Однако Стефан этого движения не заметил.
Какое-то время они сидели молча. Наконец Борович тихо заговорил:
– Ты плохой наблюдатель, Мишенька. Ты очень плохой наблюдатель. Такую ошибку ты делаешь всегда, когда начинаешь искать аргументы к наперед заданному тезису. А ты всегда находишь их немало. Таким образом можно любое марево встроить в реальность, но инкрустация эта останется лишь свидетельством гибкости воображения. Я не закидывал ногу себе за шею. Возможно, я и сразу пришел в мир в этой довольно неудобной, в этой… карикатурной позе.

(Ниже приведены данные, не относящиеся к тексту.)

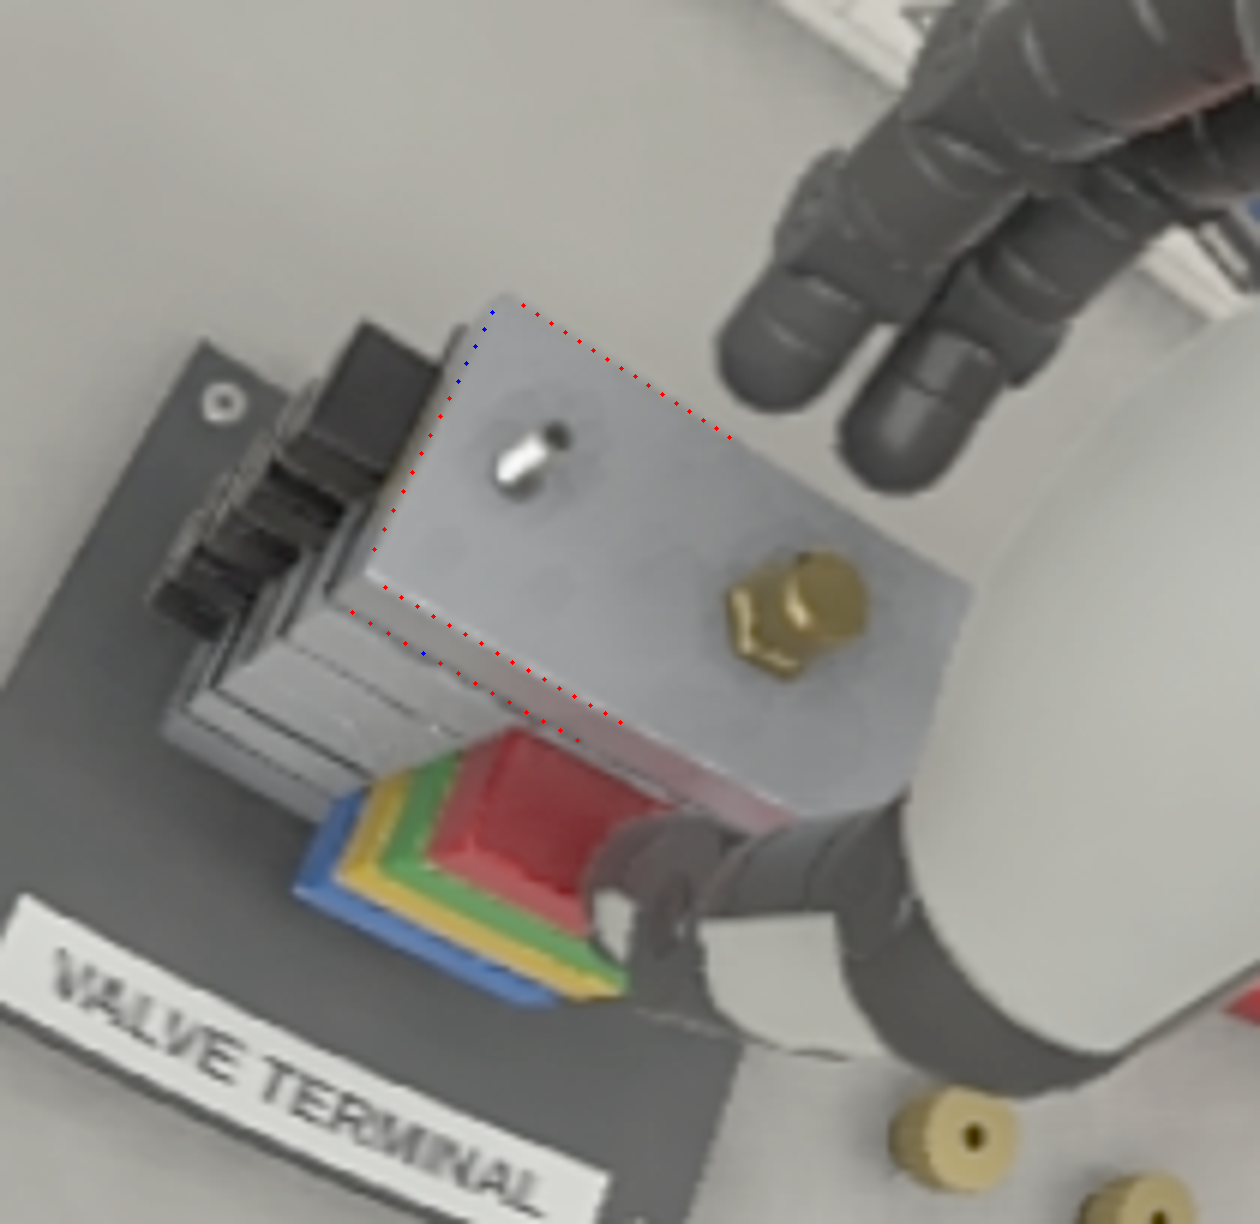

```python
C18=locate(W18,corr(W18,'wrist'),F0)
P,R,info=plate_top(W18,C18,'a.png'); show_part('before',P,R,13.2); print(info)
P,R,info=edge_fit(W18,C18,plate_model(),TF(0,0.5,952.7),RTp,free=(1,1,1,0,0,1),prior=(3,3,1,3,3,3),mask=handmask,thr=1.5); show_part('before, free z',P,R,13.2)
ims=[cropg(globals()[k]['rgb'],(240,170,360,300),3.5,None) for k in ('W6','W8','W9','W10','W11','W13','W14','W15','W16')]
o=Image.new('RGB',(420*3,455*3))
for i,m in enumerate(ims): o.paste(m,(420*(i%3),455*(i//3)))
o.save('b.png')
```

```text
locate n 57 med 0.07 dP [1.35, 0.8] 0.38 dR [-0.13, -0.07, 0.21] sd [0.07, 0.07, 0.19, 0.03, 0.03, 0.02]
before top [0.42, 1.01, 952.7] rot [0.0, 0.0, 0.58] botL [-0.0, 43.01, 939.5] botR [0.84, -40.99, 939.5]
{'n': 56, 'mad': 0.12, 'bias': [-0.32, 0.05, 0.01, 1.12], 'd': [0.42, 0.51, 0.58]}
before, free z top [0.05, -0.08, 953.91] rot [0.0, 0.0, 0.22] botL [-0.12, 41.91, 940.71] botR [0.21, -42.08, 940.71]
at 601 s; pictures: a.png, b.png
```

Это раз. Кроме того, я вовсе не считаю ее приятной. И наконец… я не влюблен в Богну. Возможно, было бы проще и ближе к твоему мнению обо мне – и ближе к так называемому человеческому естеству вообще, – если бы я влюбился в Богну. Но это предположение, увы, должно быть полностью исключено. Ты опираешься на слишком поверхностные данные. Слишком простецки комментируешь истинное дружеское чувство, которое я испытываю к госпоже Богне и которого никогда не скрывал.